Do Not Disturb

A “Do Not Disturb” sign hanging on the door of a hotel room sends a very clear message.  It states to all passing by that the occupant is focused on something else (like getting some sleep) and would see interaction from you or anyone else as an unwanted intrusion; and rightfully so.  Do Not Disturb signs are like communication stop signs in that their intention is to thwart off any communication before it starts.  They are very useful when we need to focus on a task for a specific period.  In such a case, a Do Not Disturb sign sends the appropriate message at the appropriate time.

Have you ever considered that we may be unintentionally displaying Do Not Disturb messages to those closest to us?  I’m not saying we’re walking around with hotel-style Do Not Disturb  signs around our necks; that would be silly.  However, what message might we be sending to a spouse, a child, family members, or a friend who is with us when we choose to bury our faces in a smartphone, tablet, or some other object that has captured our attention?

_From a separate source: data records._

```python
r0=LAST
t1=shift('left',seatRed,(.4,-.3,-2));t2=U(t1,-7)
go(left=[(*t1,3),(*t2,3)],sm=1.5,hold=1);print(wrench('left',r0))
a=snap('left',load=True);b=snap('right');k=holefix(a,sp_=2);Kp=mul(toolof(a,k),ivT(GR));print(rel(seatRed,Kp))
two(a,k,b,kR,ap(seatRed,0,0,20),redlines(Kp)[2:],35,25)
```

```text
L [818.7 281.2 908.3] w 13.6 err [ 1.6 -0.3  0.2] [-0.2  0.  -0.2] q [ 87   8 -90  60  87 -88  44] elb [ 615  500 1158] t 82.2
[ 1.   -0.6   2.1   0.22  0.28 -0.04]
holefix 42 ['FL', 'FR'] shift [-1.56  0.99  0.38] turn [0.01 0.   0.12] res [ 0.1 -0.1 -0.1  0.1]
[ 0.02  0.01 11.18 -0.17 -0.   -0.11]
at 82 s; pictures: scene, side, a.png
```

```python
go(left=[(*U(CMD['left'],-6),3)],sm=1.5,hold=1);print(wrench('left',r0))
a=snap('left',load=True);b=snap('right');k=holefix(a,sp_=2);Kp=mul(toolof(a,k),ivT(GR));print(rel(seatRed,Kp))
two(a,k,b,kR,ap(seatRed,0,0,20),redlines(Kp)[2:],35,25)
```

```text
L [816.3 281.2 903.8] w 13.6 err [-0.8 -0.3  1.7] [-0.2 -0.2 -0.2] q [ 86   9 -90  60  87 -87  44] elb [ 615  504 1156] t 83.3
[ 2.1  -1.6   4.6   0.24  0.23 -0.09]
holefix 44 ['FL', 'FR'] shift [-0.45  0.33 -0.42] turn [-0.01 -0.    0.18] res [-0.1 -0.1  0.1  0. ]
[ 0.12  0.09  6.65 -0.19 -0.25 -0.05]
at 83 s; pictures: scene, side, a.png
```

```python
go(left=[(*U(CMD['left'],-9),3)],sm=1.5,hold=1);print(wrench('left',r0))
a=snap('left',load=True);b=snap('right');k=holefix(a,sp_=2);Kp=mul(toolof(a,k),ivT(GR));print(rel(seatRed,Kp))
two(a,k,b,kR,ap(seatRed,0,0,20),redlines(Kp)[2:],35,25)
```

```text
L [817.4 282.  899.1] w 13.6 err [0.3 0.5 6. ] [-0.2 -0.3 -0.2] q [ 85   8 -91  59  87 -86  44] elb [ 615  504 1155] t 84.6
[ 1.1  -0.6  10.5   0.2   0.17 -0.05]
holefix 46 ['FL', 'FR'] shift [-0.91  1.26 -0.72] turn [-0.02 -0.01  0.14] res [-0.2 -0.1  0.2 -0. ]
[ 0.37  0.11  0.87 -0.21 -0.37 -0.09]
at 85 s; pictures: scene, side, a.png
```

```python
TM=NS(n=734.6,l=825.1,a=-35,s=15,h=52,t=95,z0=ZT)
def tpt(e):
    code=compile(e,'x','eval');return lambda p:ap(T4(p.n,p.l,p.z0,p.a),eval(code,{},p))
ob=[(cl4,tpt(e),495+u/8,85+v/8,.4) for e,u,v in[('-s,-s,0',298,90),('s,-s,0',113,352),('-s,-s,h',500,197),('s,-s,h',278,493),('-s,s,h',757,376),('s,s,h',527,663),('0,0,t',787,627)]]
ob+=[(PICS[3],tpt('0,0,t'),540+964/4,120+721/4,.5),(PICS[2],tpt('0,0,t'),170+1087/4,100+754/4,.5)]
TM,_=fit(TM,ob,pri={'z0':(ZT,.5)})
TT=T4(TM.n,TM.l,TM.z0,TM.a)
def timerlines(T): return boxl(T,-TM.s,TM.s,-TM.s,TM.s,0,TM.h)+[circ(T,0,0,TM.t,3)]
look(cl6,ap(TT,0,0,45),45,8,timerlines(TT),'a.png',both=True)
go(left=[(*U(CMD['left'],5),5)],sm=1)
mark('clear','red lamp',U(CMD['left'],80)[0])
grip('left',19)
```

Sure, there are occasions where an implied Do Not Disturb is necessary, but the concern is when this type of behavior becomes such a habit that we are not even aware how often we’re sending a message, through our actions, that we would rather not be disturbed or inconvenienced by the interactions of another.

In the spirit of Jeff Foxworthy, “you might have your Do Not Disturb Sign out” if:

  • You are with someone significant to you and you’re more concerned about responding to smartphone alerts than you are about the person you’re with.
  • You arrange an evening out with a friend or a group and find yourself more interested in “capturing the moment” for your Facebook friends than you are about building relationships with the people you invited out.
  • People often ask you if you heard what they said or if they make comments that you seem too distracted to be interested in what they’re saying.

Granted, not all Do Not Disturb signs come in the form of smartphones and social media, but that seems to be a significant culprit in light of today’s technology.

This is not a cry to eliminate social media and smartphone technology from our lives.  Far from it!  Rather, it is a reminder that our actions can often send unintended messages that we may not even be aware we’re sending.   As such, we should be mindful of what we’re doing when we interact with those closest to us.  If we need to put our focus somewhere other than the person we’re with, let’s kindly tell them that our focus is currently somewhere else and arrange to connect with them at a time when we can give them our attention.  Better yet, unless it’s an emergency or something critical, give them your attention in that moment.